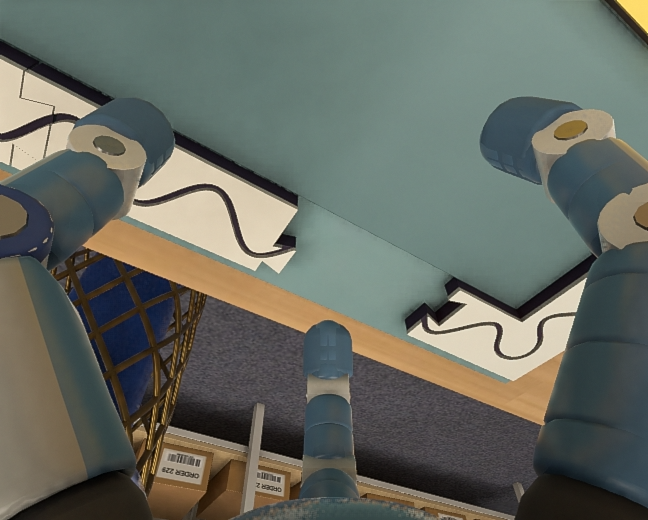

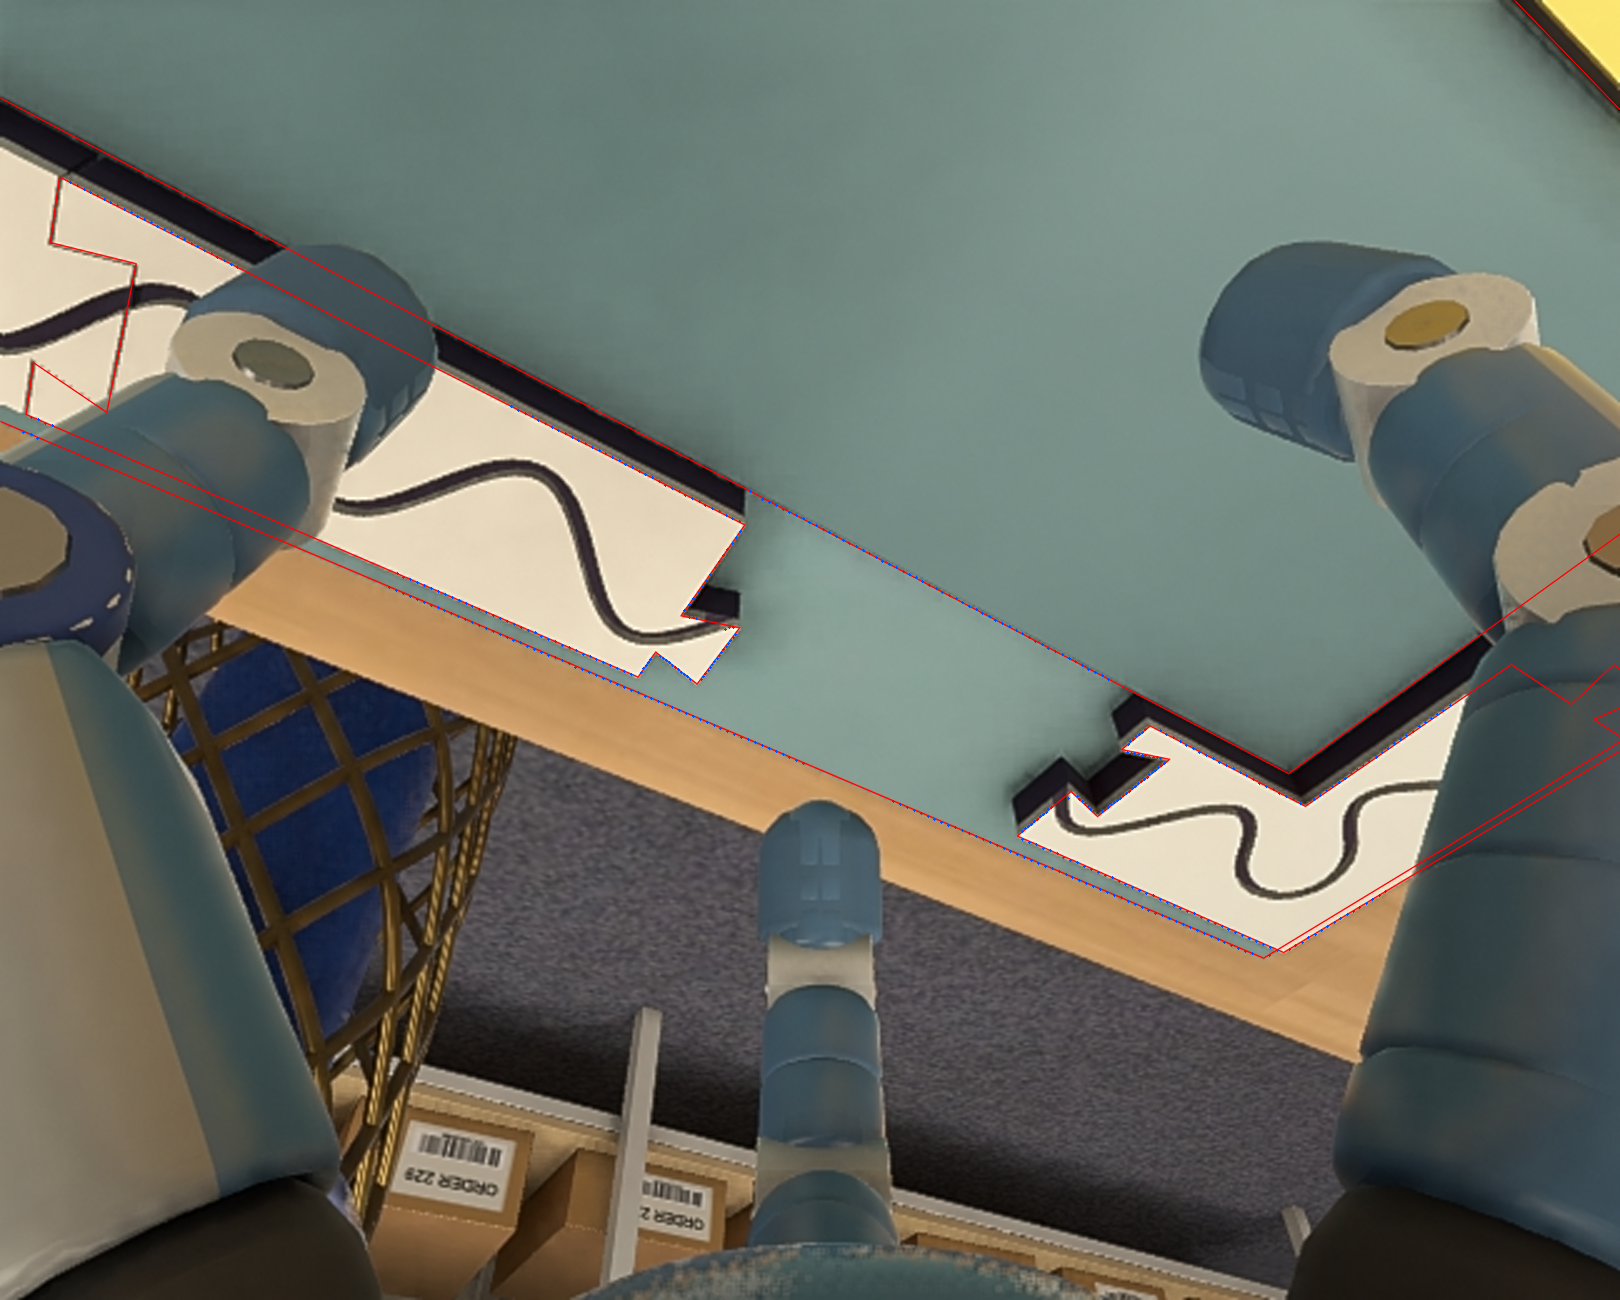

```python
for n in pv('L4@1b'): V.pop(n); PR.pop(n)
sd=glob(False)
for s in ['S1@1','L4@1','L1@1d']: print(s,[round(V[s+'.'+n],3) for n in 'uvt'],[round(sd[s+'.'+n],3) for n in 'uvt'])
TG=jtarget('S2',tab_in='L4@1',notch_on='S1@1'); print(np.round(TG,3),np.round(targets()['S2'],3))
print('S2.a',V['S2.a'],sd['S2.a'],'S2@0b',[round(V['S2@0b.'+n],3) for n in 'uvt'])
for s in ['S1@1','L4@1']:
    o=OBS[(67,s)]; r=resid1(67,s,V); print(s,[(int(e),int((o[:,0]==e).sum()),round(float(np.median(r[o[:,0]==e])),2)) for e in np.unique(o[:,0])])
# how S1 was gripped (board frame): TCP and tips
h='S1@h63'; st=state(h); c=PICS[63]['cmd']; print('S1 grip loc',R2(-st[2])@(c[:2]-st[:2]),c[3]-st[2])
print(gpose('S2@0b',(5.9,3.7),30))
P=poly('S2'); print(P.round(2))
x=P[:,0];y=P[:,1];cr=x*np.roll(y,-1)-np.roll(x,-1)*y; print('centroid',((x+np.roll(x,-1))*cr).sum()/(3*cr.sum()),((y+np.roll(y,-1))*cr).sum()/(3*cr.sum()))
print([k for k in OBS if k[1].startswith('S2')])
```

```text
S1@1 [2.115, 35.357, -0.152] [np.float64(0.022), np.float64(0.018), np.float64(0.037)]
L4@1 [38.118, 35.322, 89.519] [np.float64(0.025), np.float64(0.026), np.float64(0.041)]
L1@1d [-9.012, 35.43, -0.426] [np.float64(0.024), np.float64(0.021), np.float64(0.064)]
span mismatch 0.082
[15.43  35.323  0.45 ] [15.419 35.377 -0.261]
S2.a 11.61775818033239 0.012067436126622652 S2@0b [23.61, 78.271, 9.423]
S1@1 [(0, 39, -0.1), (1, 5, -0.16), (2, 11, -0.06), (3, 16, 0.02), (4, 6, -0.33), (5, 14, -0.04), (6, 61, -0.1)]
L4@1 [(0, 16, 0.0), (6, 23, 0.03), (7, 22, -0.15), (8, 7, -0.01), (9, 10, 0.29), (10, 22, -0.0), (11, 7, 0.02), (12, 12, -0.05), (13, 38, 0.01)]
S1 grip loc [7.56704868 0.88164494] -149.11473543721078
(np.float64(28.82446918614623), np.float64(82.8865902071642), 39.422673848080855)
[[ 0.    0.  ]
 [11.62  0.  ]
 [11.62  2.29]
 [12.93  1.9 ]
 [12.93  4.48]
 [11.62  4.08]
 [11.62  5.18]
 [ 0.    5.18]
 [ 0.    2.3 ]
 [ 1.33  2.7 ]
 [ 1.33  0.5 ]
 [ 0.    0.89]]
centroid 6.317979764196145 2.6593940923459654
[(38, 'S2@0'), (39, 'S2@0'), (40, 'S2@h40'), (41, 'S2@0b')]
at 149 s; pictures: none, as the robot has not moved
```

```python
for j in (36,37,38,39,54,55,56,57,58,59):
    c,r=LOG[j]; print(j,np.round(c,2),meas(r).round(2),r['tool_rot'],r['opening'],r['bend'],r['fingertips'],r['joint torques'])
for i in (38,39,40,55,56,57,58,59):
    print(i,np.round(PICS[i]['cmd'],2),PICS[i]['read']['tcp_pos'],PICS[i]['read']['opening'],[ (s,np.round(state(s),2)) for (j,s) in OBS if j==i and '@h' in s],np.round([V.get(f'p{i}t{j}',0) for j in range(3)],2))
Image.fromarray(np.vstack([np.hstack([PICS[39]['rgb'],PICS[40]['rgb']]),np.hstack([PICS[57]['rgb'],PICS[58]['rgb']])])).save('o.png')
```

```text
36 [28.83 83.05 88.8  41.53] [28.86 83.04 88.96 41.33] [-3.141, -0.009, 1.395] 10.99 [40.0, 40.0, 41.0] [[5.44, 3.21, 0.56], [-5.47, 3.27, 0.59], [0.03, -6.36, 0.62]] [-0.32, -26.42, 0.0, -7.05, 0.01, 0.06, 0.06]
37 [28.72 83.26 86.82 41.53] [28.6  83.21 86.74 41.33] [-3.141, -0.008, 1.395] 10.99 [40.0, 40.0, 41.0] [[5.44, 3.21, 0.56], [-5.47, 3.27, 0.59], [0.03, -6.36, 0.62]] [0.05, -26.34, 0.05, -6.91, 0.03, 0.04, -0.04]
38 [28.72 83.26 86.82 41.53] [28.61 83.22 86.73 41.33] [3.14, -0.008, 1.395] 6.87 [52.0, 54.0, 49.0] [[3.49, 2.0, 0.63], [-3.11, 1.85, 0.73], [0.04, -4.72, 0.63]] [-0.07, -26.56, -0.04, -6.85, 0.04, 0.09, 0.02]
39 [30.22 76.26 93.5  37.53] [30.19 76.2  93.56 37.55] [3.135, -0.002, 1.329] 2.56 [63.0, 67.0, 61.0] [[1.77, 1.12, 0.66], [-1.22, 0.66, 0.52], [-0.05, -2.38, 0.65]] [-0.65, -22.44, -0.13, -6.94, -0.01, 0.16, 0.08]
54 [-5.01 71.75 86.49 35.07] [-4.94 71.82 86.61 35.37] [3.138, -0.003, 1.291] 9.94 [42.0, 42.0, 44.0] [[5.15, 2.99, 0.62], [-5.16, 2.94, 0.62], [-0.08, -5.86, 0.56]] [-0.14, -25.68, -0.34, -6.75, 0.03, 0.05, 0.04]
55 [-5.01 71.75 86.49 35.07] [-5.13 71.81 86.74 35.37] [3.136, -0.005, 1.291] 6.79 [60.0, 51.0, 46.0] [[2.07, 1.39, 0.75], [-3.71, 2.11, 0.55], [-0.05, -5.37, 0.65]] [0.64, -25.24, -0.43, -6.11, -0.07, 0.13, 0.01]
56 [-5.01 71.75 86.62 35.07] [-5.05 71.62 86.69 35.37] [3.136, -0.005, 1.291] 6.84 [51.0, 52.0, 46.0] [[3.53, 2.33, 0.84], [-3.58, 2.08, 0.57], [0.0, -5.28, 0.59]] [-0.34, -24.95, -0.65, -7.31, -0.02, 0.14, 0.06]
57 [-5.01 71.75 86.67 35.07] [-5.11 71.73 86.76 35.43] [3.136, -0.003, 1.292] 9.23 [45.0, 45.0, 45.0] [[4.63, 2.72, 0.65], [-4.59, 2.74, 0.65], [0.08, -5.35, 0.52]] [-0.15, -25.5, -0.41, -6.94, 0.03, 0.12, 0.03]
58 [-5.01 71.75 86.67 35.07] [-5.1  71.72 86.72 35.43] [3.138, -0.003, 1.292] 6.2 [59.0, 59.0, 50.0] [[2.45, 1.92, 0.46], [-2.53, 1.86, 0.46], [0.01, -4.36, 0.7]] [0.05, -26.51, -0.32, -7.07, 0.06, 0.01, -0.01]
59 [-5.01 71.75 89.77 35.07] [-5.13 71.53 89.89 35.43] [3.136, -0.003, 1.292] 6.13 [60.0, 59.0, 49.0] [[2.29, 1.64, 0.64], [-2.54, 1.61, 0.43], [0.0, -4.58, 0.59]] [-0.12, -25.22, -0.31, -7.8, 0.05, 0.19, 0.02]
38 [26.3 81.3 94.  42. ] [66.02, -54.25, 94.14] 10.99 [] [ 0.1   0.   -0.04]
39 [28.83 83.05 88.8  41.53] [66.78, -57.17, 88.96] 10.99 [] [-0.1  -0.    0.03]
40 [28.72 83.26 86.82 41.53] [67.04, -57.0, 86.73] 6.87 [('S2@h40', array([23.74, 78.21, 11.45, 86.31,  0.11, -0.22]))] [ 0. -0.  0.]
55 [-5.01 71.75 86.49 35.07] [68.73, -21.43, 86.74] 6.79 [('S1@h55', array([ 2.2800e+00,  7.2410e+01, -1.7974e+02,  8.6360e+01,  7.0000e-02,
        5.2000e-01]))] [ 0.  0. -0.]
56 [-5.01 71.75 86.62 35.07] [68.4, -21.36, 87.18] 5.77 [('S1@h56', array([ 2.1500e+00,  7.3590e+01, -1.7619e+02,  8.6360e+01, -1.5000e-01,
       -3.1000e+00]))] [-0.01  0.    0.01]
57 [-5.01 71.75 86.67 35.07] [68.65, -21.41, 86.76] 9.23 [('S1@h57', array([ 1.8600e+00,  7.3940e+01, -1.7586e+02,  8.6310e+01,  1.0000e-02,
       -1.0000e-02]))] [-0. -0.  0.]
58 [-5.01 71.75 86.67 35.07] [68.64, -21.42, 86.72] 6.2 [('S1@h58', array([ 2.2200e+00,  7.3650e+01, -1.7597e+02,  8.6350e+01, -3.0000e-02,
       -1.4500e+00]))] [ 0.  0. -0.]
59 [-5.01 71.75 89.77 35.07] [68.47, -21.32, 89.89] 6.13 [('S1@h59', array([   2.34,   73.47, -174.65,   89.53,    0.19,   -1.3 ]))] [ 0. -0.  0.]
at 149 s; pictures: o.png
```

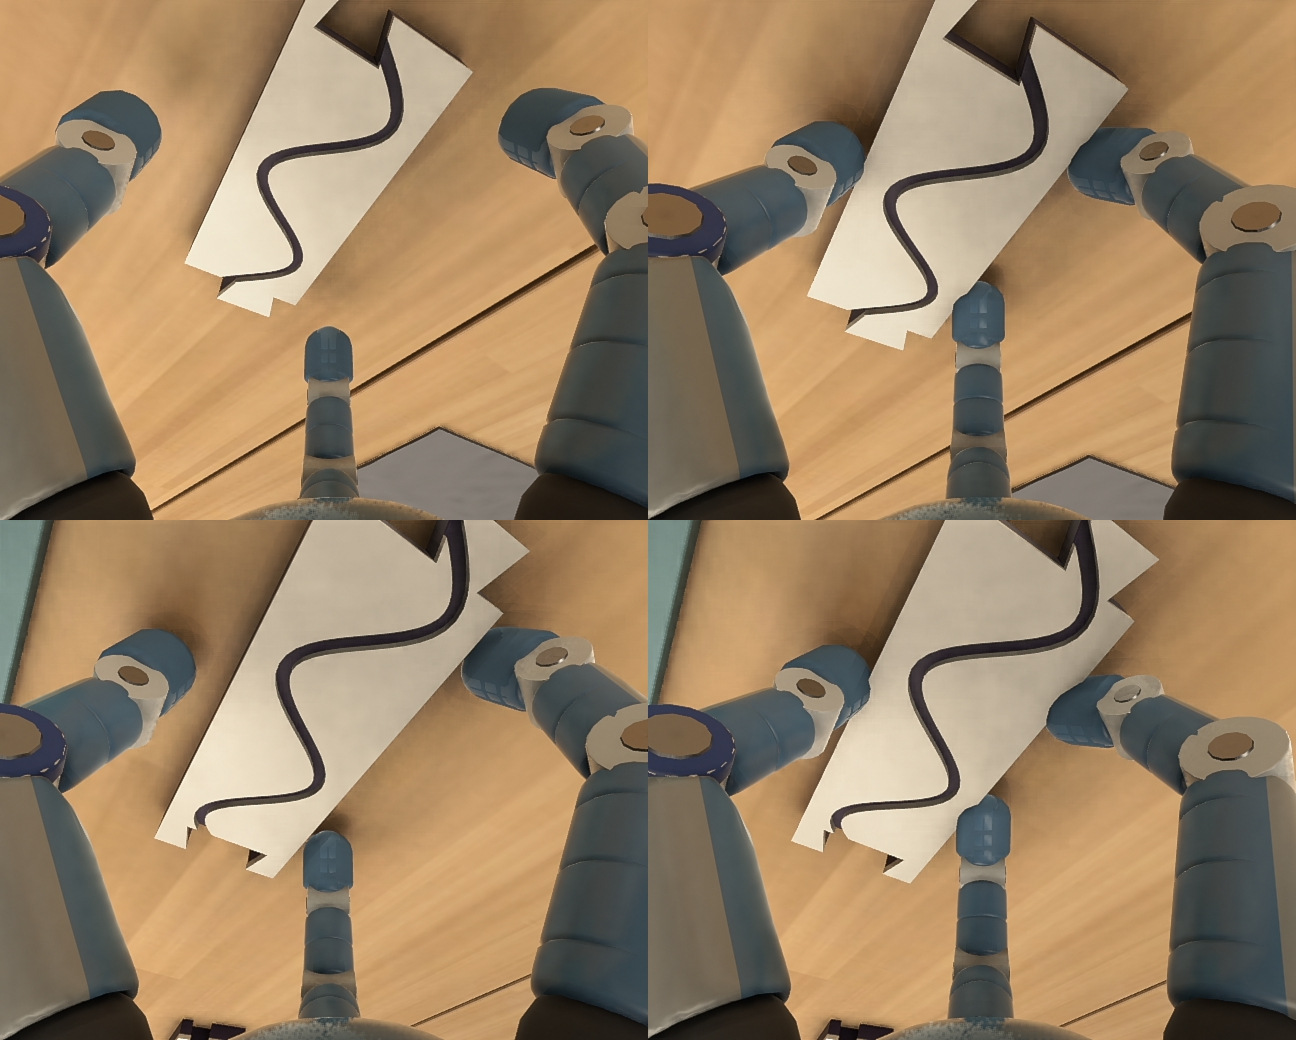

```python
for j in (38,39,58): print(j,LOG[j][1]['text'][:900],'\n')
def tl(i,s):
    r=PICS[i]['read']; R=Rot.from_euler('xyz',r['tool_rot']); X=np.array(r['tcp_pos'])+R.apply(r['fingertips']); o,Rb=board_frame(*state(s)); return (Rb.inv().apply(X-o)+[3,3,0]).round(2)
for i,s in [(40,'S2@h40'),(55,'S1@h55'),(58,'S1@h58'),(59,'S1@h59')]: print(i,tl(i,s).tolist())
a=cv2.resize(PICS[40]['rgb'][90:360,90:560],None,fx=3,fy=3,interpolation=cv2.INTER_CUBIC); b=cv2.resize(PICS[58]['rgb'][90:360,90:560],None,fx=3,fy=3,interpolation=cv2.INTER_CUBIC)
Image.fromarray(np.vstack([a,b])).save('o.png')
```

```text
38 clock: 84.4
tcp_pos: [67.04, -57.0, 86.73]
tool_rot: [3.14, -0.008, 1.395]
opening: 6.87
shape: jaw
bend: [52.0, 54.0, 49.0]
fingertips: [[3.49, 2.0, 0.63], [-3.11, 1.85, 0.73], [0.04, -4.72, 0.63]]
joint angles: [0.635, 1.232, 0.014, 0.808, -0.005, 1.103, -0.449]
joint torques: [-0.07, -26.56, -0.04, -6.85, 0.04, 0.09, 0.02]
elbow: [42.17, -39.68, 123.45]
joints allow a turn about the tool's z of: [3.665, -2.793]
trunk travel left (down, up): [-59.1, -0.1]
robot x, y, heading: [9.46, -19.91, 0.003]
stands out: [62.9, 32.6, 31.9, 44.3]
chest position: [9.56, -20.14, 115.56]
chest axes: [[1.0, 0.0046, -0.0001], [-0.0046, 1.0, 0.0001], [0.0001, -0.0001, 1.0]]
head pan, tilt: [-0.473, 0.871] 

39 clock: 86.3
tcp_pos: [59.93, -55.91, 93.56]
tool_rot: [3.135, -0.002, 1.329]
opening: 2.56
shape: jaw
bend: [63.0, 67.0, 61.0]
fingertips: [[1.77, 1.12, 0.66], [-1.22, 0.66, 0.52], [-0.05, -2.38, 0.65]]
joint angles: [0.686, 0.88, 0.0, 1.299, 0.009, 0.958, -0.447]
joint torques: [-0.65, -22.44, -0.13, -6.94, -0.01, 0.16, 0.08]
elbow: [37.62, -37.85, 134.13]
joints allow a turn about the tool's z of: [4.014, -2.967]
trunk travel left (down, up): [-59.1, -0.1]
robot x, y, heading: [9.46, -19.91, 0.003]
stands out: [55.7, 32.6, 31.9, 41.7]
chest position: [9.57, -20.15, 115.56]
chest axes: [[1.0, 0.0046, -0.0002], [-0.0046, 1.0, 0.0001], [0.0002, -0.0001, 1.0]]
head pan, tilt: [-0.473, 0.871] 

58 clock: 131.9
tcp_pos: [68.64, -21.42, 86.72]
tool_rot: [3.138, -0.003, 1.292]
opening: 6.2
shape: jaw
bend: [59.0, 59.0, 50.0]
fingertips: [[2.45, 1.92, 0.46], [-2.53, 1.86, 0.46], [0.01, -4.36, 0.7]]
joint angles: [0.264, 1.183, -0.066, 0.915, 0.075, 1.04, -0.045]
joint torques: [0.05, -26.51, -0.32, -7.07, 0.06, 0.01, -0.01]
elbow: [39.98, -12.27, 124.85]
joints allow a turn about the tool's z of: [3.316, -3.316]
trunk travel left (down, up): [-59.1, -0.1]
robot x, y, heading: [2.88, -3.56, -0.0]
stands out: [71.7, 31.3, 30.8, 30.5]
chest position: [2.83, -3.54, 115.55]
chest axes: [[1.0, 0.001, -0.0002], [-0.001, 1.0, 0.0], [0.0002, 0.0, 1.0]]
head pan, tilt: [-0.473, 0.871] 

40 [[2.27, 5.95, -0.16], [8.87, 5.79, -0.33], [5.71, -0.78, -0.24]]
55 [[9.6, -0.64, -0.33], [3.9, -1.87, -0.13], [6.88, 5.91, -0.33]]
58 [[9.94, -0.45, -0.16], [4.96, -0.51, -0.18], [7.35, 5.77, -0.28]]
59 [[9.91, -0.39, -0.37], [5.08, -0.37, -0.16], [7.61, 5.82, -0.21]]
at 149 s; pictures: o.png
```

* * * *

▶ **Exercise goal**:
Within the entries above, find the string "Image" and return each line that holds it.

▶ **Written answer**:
Image.fromarray(np.vstack([np.hstack([PICS[39]['rgb'],PICS[40]['rgb']]),np.hstack([PICS[57]['rgb'],PICS[58]['rgb']])])).save('o.png')
Image.fromarray(np.vstack([a,b])).save('o.png')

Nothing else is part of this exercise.